No Way Out: The Life and Death of Mafia Killer Mario Prestifilippo

By Thom L. Jones for Gangsters Inc.

“For the world is Hell and men are, on the one hand, the tormented souls and, on the other, the devil in it.” - Arthur Schopenhauer

He had not reached thirty when he died, and although he crammed a lot into his brief life, it was all the wrong stuff. In a playhouse of madness where all the players outdid themselves in their levels of depravity, he had a starring role that lasted over half a decade. A killer who never had time for the luxury of guilt. Years of lead and death to all the targets his Mafia chiefs pointed out. Police officers, magistrates, politicians, a doctor, an old man in the street. No one is safe from the Kalashnikov he brandished like a club of power. And lots of men of the Mafia went down as well. Maybe fifty or more victims between 1980 and 1987.

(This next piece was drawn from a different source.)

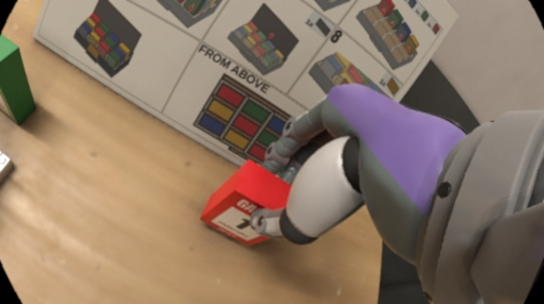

If sorrow is cold like a winter night, just as long and no way out, and death is black like a raven’s wing, this Mafia hitman from Palermo was a full realization of just how dangerous it is to be a terminator working for men who treated truth, and conscience and loyalty with as much fealty as they showed for a stray dog scavenging in an alley. Everything he did counted for nothing when he became too influential and a perceived threat to men who were even more deadly than he was.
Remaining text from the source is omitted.